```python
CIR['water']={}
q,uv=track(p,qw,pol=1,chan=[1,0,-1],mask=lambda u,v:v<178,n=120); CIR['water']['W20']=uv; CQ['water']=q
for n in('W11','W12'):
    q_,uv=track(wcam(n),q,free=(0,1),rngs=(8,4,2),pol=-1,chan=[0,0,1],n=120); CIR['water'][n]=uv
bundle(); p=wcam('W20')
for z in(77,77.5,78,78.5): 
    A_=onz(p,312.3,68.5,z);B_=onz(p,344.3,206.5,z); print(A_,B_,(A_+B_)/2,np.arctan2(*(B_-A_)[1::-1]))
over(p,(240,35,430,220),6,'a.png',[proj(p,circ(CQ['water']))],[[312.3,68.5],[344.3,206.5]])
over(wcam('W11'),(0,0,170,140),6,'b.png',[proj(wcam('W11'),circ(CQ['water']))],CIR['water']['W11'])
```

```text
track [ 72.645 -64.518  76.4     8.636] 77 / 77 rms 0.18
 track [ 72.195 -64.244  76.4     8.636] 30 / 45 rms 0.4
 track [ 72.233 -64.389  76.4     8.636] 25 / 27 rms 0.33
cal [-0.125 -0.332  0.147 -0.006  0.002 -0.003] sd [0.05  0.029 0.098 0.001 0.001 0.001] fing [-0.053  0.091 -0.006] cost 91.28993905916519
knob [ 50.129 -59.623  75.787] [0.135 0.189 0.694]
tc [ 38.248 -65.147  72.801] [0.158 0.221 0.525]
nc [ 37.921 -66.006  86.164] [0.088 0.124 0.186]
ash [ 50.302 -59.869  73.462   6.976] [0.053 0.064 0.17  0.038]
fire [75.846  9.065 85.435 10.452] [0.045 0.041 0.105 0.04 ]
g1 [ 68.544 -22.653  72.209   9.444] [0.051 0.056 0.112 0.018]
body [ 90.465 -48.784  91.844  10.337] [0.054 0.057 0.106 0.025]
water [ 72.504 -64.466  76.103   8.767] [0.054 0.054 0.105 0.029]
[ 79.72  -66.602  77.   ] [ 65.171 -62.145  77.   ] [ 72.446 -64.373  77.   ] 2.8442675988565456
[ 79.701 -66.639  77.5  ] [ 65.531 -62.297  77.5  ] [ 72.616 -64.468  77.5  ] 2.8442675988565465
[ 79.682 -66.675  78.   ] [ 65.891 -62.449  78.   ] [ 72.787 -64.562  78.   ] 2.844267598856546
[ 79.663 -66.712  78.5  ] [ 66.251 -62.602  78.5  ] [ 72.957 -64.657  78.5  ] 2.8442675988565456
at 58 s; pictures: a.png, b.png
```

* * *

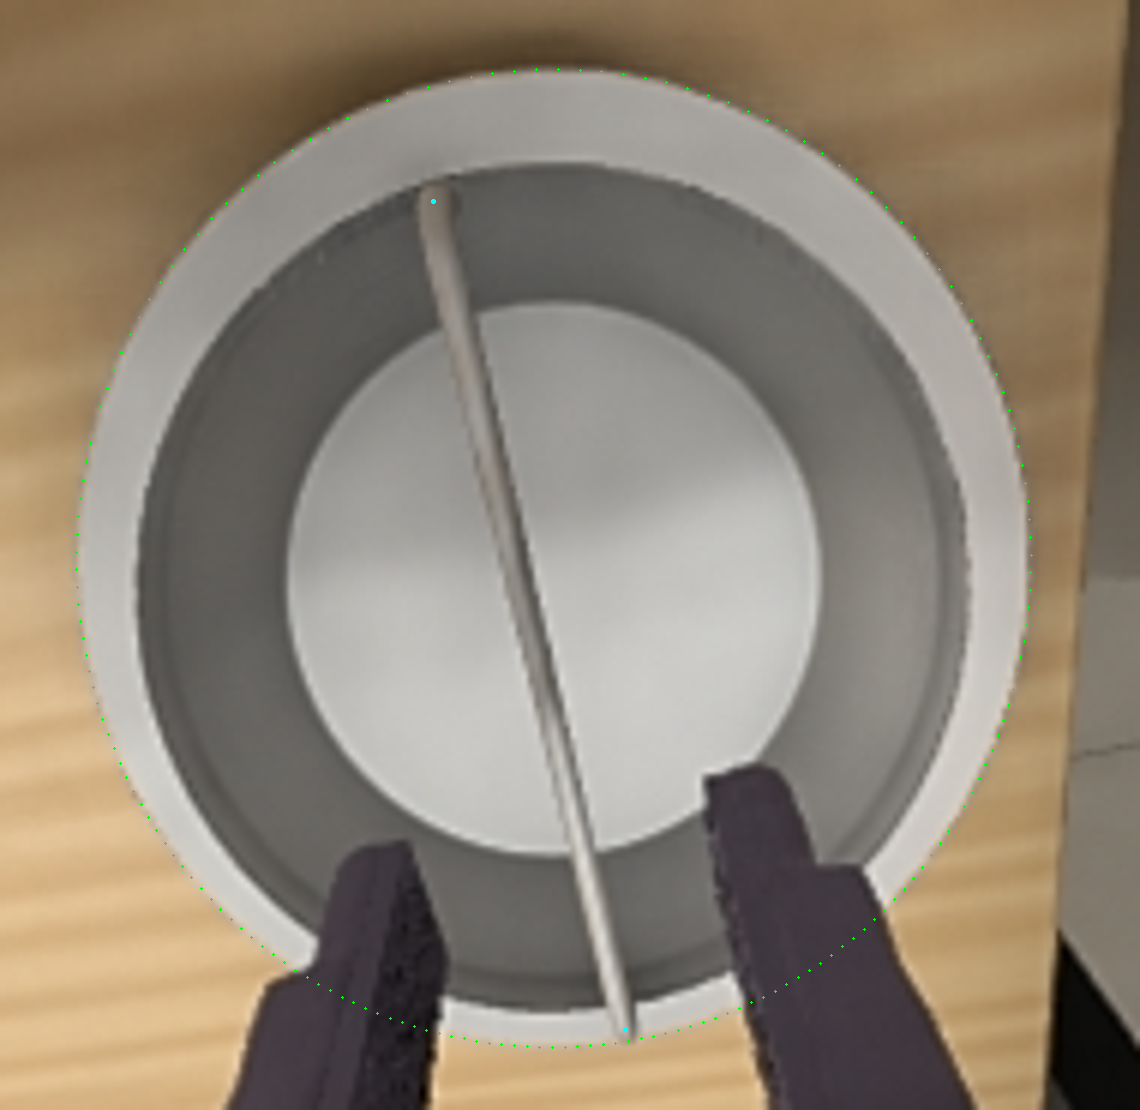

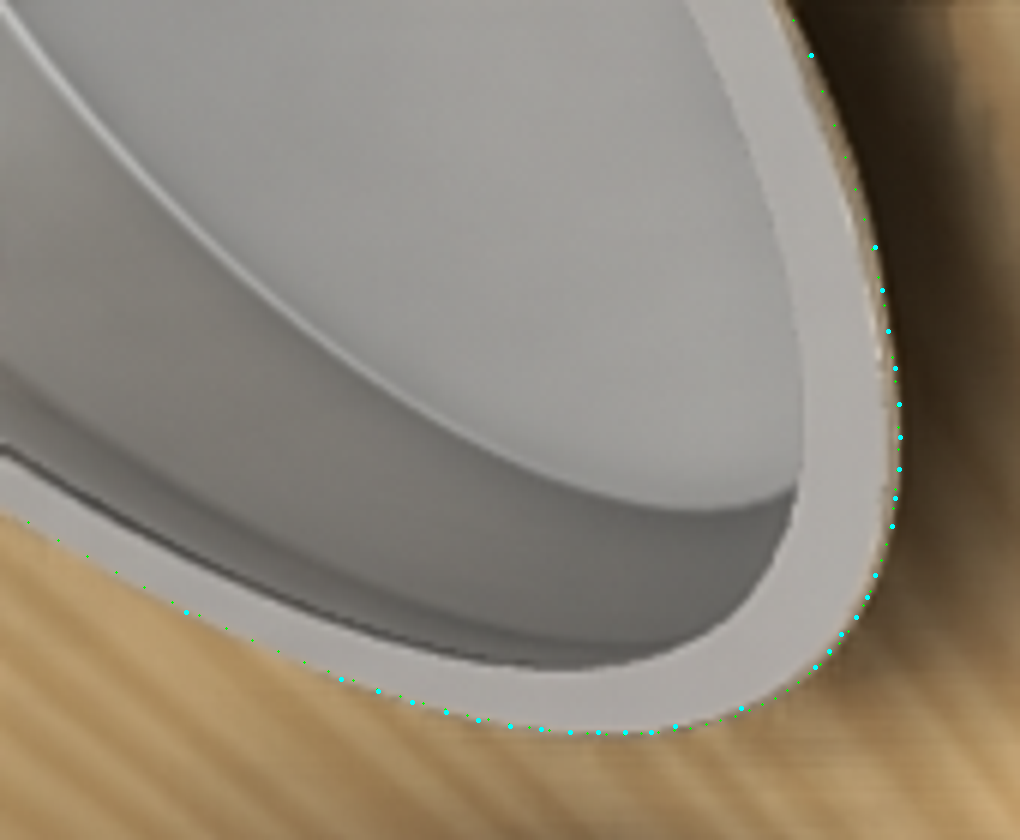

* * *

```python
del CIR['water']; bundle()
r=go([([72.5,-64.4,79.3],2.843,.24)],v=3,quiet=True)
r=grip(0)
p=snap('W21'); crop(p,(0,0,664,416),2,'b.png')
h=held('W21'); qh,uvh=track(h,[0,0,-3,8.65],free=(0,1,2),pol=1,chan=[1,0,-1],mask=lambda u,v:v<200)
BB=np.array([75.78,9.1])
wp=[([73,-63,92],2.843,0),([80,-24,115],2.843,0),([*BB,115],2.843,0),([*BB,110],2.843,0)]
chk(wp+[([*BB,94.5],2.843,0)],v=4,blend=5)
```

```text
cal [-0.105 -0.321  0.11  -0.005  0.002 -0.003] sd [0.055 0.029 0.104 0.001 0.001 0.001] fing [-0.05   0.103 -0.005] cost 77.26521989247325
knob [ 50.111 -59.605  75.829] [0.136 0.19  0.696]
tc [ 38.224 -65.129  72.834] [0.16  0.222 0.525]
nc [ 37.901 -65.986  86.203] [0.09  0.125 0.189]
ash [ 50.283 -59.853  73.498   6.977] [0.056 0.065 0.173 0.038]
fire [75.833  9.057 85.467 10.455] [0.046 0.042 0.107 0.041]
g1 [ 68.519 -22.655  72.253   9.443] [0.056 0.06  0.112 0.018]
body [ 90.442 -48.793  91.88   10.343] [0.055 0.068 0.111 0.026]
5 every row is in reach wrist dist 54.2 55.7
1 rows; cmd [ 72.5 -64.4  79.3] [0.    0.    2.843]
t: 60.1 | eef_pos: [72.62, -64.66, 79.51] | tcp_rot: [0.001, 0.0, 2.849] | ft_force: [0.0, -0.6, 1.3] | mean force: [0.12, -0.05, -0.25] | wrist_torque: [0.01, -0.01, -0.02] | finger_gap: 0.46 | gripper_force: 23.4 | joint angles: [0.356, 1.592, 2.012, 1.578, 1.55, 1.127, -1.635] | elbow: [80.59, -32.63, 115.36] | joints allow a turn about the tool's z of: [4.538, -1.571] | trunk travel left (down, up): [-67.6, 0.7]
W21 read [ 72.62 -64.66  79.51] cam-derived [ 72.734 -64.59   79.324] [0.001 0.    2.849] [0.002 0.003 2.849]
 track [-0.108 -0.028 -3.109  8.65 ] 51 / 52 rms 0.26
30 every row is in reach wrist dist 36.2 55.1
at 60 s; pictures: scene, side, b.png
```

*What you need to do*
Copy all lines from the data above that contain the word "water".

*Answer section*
CIR['water']={}
q,uv=track(p,qw,pol=1,chan=[1,0,-1],mask=lambda u,v:v<178,n=120); CIR['water']['W20']=uv; CQ['water']=q
    q_,uv=track(wcam(n),q,free=(0,1),rngs=(8,4,2),pol=-1,chan=[0,0,1],n=120); CIR['water'][n]=uv
over(p,(240,35,430,220),6,'a.png',[proj(p,circ(CQ['water']))],[[312.3,68.5],[344.3,206.5]])
over(wcam('W11'),(0,0,170,140),6,'b.png',[proj(wcam('W11'),circ(CQ['water']))],CIR['water']['W11'])
water [ 72.504 -64.466  76.103   8.767] [0.054 0.054 0.105 0.029]
del CIR['water']; bundle()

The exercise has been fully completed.